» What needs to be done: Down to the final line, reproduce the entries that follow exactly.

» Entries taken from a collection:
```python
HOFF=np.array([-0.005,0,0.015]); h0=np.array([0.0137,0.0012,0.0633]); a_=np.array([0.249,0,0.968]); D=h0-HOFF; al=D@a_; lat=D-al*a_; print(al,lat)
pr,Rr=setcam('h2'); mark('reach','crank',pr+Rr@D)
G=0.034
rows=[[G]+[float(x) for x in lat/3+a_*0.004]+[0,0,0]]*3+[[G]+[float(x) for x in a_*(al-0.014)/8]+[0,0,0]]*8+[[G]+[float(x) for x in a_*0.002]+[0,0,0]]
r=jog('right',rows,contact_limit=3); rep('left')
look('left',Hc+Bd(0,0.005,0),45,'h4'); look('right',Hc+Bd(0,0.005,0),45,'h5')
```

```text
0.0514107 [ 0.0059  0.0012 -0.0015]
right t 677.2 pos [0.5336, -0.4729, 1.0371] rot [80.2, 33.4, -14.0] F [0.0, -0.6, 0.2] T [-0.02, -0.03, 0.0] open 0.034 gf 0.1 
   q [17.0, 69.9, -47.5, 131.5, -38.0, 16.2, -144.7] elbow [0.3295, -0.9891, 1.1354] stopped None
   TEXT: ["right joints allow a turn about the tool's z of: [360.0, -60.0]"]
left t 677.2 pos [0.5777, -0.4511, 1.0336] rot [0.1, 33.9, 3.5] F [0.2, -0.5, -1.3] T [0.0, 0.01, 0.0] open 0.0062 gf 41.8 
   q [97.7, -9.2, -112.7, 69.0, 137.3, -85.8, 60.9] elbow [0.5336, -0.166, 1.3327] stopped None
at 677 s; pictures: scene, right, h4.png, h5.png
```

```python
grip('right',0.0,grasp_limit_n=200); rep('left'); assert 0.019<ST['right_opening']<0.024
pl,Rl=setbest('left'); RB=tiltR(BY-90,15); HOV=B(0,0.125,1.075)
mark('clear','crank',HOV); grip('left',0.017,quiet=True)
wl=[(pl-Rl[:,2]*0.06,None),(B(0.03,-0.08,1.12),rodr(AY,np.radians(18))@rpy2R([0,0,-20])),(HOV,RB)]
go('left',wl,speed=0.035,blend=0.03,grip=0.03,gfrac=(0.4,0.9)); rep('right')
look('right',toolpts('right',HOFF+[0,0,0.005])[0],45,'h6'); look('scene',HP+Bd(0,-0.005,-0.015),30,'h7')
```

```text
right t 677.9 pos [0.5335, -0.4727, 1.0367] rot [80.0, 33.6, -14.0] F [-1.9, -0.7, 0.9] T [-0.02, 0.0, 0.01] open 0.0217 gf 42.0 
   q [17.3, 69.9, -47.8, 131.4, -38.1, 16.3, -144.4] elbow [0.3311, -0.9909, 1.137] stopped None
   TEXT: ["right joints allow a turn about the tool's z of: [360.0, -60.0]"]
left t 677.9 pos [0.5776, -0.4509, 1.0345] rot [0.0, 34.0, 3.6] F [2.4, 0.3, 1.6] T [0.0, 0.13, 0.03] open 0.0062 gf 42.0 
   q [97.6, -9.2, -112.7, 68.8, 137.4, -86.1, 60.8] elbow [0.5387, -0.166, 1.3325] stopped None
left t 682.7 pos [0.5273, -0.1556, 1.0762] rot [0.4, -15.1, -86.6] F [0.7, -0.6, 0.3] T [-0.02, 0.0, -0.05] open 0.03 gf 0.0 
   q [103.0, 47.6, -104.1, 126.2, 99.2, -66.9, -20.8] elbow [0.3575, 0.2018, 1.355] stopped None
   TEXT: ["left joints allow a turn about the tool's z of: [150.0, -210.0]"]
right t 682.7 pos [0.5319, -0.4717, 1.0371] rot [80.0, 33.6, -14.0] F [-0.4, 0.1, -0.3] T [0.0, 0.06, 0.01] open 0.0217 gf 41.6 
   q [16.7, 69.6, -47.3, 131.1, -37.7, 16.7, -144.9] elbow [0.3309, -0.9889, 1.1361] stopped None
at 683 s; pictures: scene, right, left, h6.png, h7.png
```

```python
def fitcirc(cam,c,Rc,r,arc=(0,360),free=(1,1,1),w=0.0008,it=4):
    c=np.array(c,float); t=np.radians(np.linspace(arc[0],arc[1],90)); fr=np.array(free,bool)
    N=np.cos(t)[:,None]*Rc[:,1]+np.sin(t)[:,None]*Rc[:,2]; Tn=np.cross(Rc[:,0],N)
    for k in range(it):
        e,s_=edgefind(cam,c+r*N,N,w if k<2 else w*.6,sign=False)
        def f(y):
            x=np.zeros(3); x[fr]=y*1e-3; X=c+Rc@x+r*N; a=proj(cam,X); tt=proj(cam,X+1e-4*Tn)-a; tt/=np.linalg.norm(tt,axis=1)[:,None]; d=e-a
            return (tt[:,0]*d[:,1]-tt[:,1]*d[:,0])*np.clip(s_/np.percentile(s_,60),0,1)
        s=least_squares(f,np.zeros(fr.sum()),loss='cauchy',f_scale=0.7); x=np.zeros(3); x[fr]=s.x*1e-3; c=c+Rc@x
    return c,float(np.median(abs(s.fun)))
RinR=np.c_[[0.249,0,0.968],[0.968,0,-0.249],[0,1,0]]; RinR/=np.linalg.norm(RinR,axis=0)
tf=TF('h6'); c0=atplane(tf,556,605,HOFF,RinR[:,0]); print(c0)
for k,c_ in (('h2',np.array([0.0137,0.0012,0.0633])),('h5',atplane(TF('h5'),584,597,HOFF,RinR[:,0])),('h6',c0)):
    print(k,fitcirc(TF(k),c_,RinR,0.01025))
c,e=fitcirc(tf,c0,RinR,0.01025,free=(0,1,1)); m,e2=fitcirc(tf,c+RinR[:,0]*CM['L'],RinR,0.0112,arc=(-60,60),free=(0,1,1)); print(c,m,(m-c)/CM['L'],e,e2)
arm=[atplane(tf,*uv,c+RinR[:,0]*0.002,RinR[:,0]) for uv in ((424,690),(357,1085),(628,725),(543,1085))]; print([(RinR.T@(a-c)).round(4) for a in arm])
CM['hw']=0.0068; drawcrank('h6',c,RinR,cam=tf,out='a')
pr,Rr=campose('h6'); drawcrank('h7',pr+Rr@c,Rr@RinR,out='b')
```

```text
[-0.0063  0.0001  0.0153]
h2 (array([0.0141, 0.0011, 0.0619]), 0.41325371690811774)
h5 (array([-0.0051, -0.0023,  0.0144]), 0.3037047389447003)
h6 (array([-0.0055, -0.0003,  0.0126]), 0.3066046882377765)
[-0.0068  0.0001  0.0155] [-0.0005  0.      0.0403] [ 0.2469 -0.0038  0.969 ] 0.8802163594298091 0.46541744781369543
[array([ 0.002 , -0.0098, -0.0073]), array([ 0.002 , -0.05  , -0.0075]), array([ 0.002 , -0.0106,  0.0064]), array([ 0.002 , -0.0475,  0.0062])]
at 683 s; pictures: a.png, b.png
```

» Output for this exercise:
```python
HOFF=np.array([-0.005,0,0.015]); h0=np.array([0.0137,0.0012,0.0633]); a_=np.array([0.249,0,0.968]); D=h0-HOFF; al=D@a_; lat=D-al*a_; print(al,lat)
pr,Rr=setcam('h2'); mark('reach','crank',pr+Rr@D)
G=0.034
rows=[[G]+[float(x) for x in lat/3+a_*0.004]+[0,0,0]]*3+[[G]+[float(x) for x in a_*(al-0.014)/8]+[0,0,0]]*8+[[G]+[float(x) for x in a_*0.002]+[0,0,0]]
r=jog('right',rows,contact_limit=3); rep('left')
look('left',Hc+Bd(0,0.005,0),45,'h4'); look('right',Hc+Bd(0,0.005,0),45,'h5')
```

```text
0.0514107 [ 0.0059  0.0012 -0.0015]
right t 677.2 pos [0.5336, -0.4729, 1.0371] rot [80.2, 33.4, -14.0] F [0.0, -0.6, 0.2] T [-0.02, -0.03, 0.0] open 0.034 gf 0.1 
   q [17.0, 69.9, -47.5, 131.5, -38.0, 16.2, -144.7] elbow [0.3295, -0.9891, 1.1354] stopped None
   TEXT: ["right joints allow a turn about the tool's z of: [360.0, -60.0]"]
left t 677.2 pos [0.5777, -0.4511, 1.0336] rot [0.1, 33.9, 3.5] F [0.2, -0.5, -1.3] T [0.0, 0.01, 0.0] open 0.0062 gf 41.8 
   q [97.7, -9.2, -112.7, 69.0, 137.3, -85.8, 60.9] elbow [0.5336, -0.166, 1.3327] stopped None
at 677 s; pictures: scene, right, h4.png, h5.png
```

```python
grip('right',0.0,grasp_limit_n=200); rep('left'); assert 0.019<ST['right_opening']<0.024
pl,Rl=setbest('left'); RB=tiltR(BY-90,15); HOV=B(0,0.125,1.075)
mark('clear','crank',HOV); grip('left',0.017,quiet=True)
wl=[(pl-Rl[:,2]*0.06,None),(B(0.03,-0.08,1.12),rodr(AY,np.radians(18))@rpy2R([0,0,-20])),(HOV,RB)]
go('left',wl,speed=0.035,blend=0.03,grip=0.03,gfrac=(0.4,0.9)); rep('right')
look('right',toolpts('right',HOFF+[0,0,0.005])[0],45,'h6'); look('scene',HP+Bd(0,-0.005,-0.015),30,'h7')
```

```text
right t 677.9 pos [0.5335, -0.4727, 1.0367] rot [80.0, 33.6, -14.0] F [-1.9, -0.7, 0.9] T [-0.02, 0.0, 0.01] open 0.0217 gf 42.0 
   q [17.3, 69.9, -47.8, 131.4, -38.1, 16.3, -144.4] elbow [0.3311, -0.9909, 1.137] stopped None
   TEXT: ["right joints allow a turn about the tool's z of: [360.0, -60.0]"]
left t 677.9 pos [0.5776, -0.4509, 1.0345] rot [0.0, 34.0, 3.6] F [2.4, 0.3, 1.6] T [0.0, 0.13, 0.03] open 0.0062 gf 42.0 
   q [97.6, -9.2, -112.7, 68.8, 137.4, -86.1, 60.8] elbow [0.5387, -0.166, 1.3325] stopped None
left t 682.7 pos [0.5273, -0.1556, 1.0762] rot [0.4, -15.1, -86.6] F [0.7, -0.6, 0.3] T [-0.02, 0.0, -0.05] open 0.03 gf 0.0 
   q [103.0, 47.6, -104.1, 126.2, 99.2, -66.9, -20.8] elbow [0.3575, 0.2018, 1.355] stopped None
   TEXT: ["left joints allow a turn about the tool's z of: [150.0, -210.0]"]
right t 682.7 pos [0.5319, -0.4717, 1.0371] rot [80.0, 33.6, -14.0] F [-0.4, 0.1, -0.3] T [0.0, 0.06, 0.01] open 0.0217 gf 41.6 
   q [16.7, 69.6, -47.3, 131.1, -37.7, 16.7, -144.9] elbow [0.3309, -0.9889, 1.1361] stopped None
at 683 s; pictures: scene, right, left, h6.png, h7.png
```

```python
def fitcirc(cam,c,Rc,r,arc=(0,360),free=(1,1,1),w=0.0008,it=4):
    c=np.array(c,float); t=np.radians(np.linspace(arc[0],arc[1],90)); fr=np.array(free,bool)
    N=np.cos(t)[:,None]*Rc[:,1]+np.sin(t)[:,None]*Rc[:,2]; Tn=np.cross(Rc[:,0],N)
    for k in range(it):
        e,s_=edgefind(cam,c+r*N,N,w if k<2 else w*.6,sign=False)
        def f(y):
            x=np.zeros(3); x[fr]=y*1e-3; X=c+Rc@x+r*N; a=proj(cam,X); tt=proj(cam,X+1e-4*Tn)-a; tt/=np.linalg.norm(tt,axis=1)[:,None]; d=e-a
            return (tt[:,0]*d[:,1]-tt[:,1]*d[:,0])*np.clip(s_/np.percentile(s_,60),0,1)
        s=least_squares(f,np.zeros(fr.sum()),loss='cauchy',f_scale=0.7); x=np.zeros(3); x[fr]=s.x*1e-3; c=c+Rc@x
    return c,float(np.median(abs(s.fun)))
RinR=np.c_[[0.249,0,0.968],[0.968,0,-0.249],[0,1,0]]; RinR/=np.linalg.norm(RinR,axis=0)
tf=TF('h6'); c0=atplane(tf,556,605,HOFF,RinR[:,0]); print(c0)
for k,c_ in (('h2',np.array([0.0137,0.0012,0.0633])),('h5',atplane(TF('h5'),584,597,HOFF,RinR[:,0])),('h6',c0)):
    print(k,fitcirc(TF(k),c_,RinR,0.01025))
c,e=fitcirc(tf,c0,RinR,0.01025,free=(0,1,1)); m,e2=fitcirc(tf,c+RinR[:,0]*CM['L'],RinR,0.0112,arc=(-60,60),free=(0,1,1)); print(c,m,(m-c)/CM['L'],e,e2)
arm=[atplane(tf,*uv,c+RinR[:,0]*0.002,RinR[:,0]) for uv in ((424,690),(357,1085),(628,725),(543,1085))]; print([(RinR.T@(a-c)).round(4) for a in arm])
CM['hw']=0.0068; drawcrank('h6',c,RinR,cam=tf,out='a')
pr,Rr=campose('h6'); drawcrank('h7',pr+Rr@c,Rr@RinR,out='b')
```

```text
[-0.0063  0.0001  0.0153]
h2 (array([0.0141, 0.0011, 0.0619]), 0.41325371690811774)
h5 (array([-0.0051, -0.0023,  0.0144]), 0.3037047389447003)
h6 (array([-0.0055, -0.0003,  0.0126]), 0.3066046882377765)
[-0.0068  0.0001  0.0155] [-0.0005  0.      0.0403] [ 0.2469 -0.0038  0.969 ] 0.8802163594298091 0.46541744781369543
[array([ 0.002 , -0.0098, -0.0073]), array([ 0.002 , -0.05  , -0.0075]), array([ 0.002 , -0.0106,  0.0064]), array([ 0.002 , -0.0475,  0.0062])]
at 683 s; pictures: a.png, b.png
```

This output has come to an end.